4.6 Limitations and future work
We propagated several assumptions from the TriSeg model including spherical ventricular geometries and sarcomere length-tension relationships from isolated rat cardiac muscles. In this study, we used a simplified circulatory system that lacks compensatory and regulatory mechanisms, such as the baroreflex (Jezek et al., 2022). However, to overcome this, we employed compensatory volume overload as a surrogate, showing similar regulatory effects. For simplicity, we have not explicitly modeled the atria but instead incorporated the volumes occupied by the left and right atria into the venous and systemic venous compartments, respectively. Thus, the atrial volume does not contribute to the overall pericardial volume in this model which leads to a slightly different behavior in vivo. However, the pericardium still comes into effect at higher volumes. Future work can include the incorporation of atria as well as further investigation into modeling pericardial dynamics. By modeling only forward blood flow through the heart valves, we have ignored phenomena, such as valve regurgitation (Havlenova et al., 2021), to maintain focus on the interaction between the ventricles as high pressure develops during HF. The impact of valve regurgitation in disease is an active area of research (Korakianitis and Shi, 2006; Blanco and Feijóo, 2010; Pant et al., 2016; Chabiniok et al., 2017; Sacks et al., 2019). Future work includes modeling this phenomenon in this system and its impact on VVI. More biophysically based models may be able to explain the observed phenomena in a more detailed fashion. Here we present a simple, low-order model to conduct our initial investigations, but our modeling framework allows for the flexibility to integrate with more detailed models as in (Hunter et al., 1998; Lumens et al., 2009; Niederer, Campbell, and Campbell, 2019; Beard et al., 2022). Lastly while there are limitations to this idealized subject forward-modeling approach, we reference published data and results to corroborate the model outputs and results, and the updated parameterization of the model facilitates the use of clinical data and subject-specific modeling in the future.
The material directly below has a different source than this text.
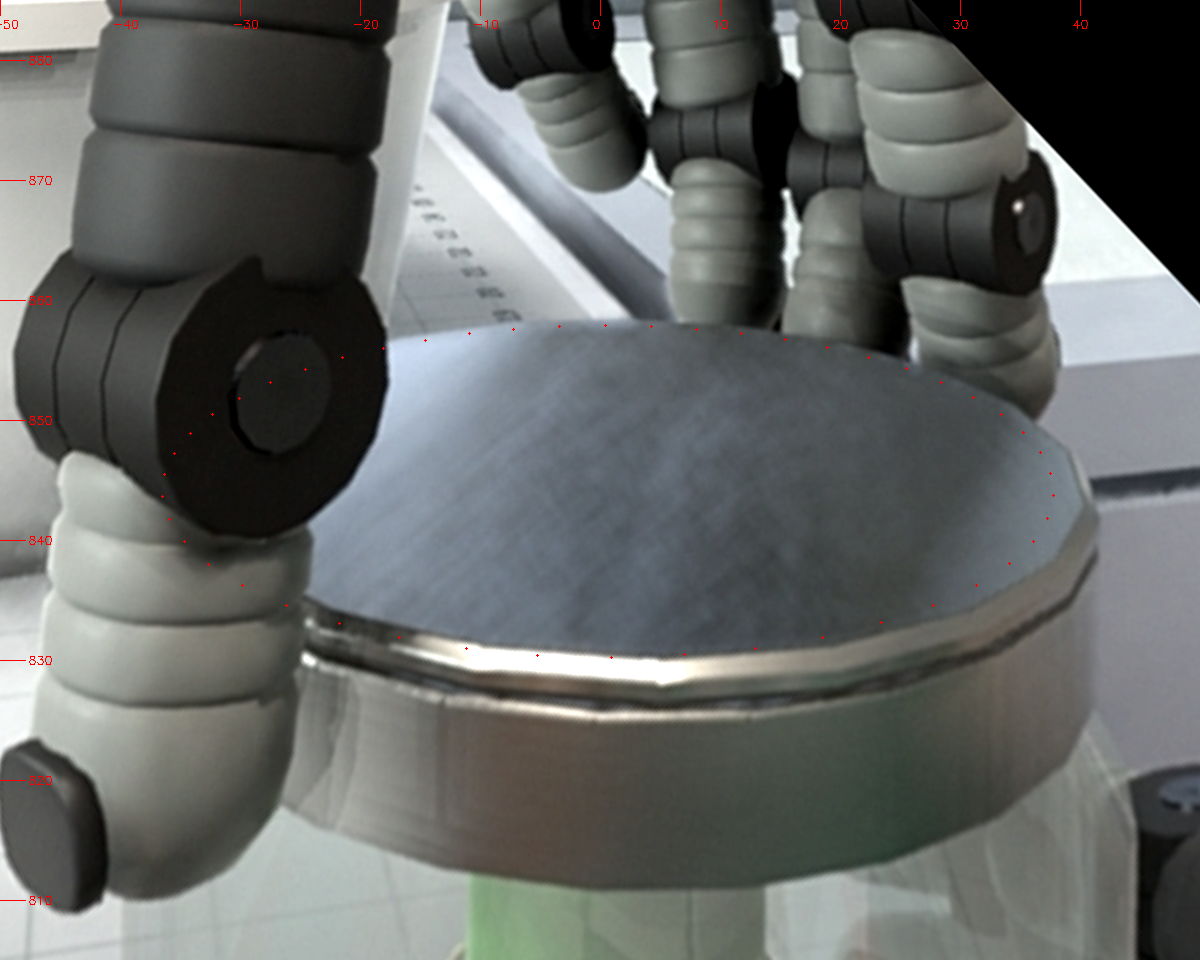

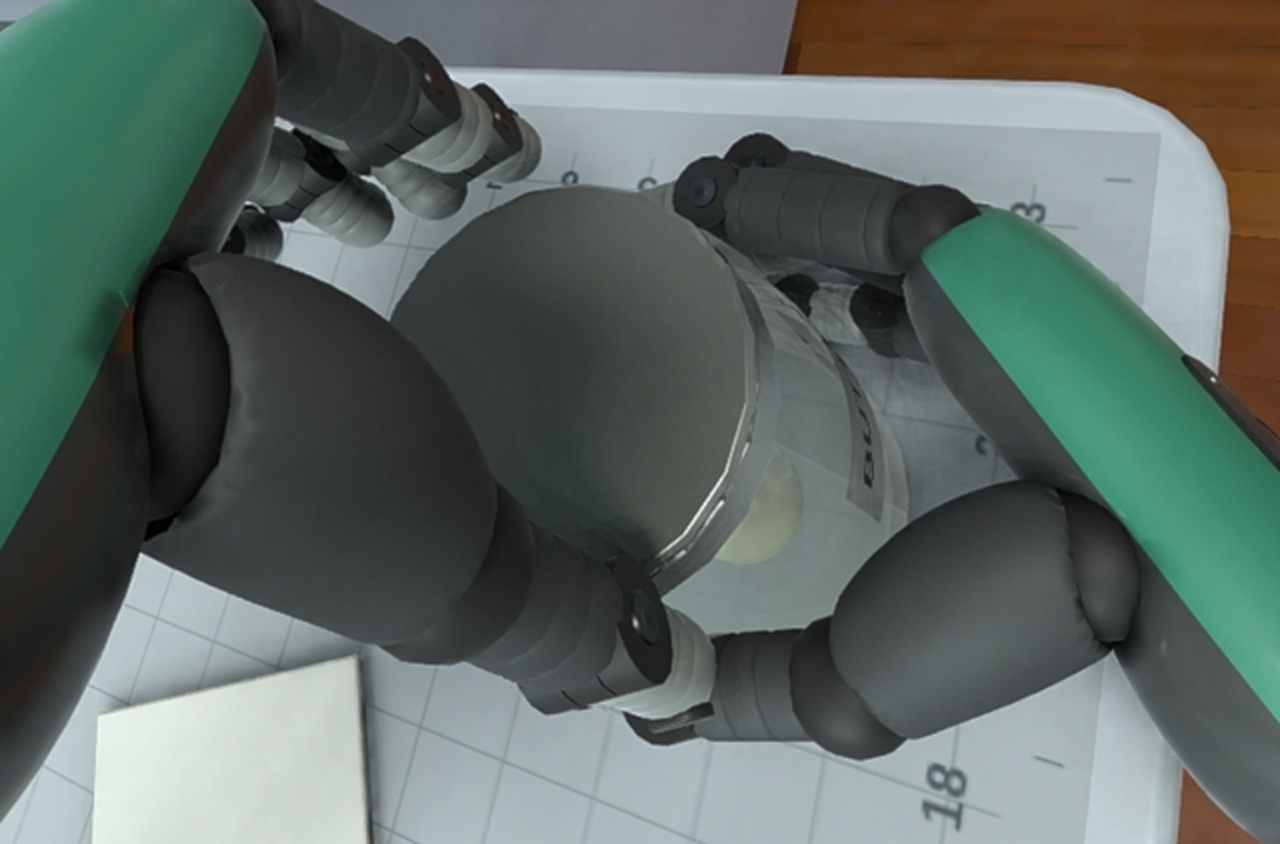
Further model validation routes include identification of the model data from clinical and preclinical studies. Clinical data may include right heart catheterization and echocardiograms from HFpEF patients to which the model could be fit using the approach described in Jones et al. (2021). Additionally, future experiments in which simultaneous biventricular pressure-volume loops and septal curvature data are obtained under baseline conditions, with volume loading, and during various perturbations to LV and RV free wall mechanics would provide key evidence to test the hypotheses inherent in the model.
5 Conclusion
In this study, we developed and parameterized a subject-specific mathematical model of cardiovascular function and biventricular mechanics to investigate several modes of heart failure, including systolic and diastolic dysfunction of the left and right ventricles. In acute LV systolic and diastolic dysfunction, the simulations captured RV compensation with systemic volume loading to maintain stroke volume and mean arterial blood pressure. In RV systolic and diastolic dysfunction, RV dilation and volume overload impaired LV filling, resulting in an LV diastolic dysfunction caused by mechanical interventricular interactions rather than LV myocardial stiffening. We also observed that three of the dysfunction simulations (LV diastolic dysfunction, RV systolic and diastolic dysfunction) exhibited phenotypes seen in HFpEF, suggesting multiple modes of heart failure in HFpEF, which is consistent with and may help to explain the clinical heterogeneity of HFpEF. More defined diagnostic sub-categories of HFpEF will allow for the development of targeted treatments and improved outcomes of this disease.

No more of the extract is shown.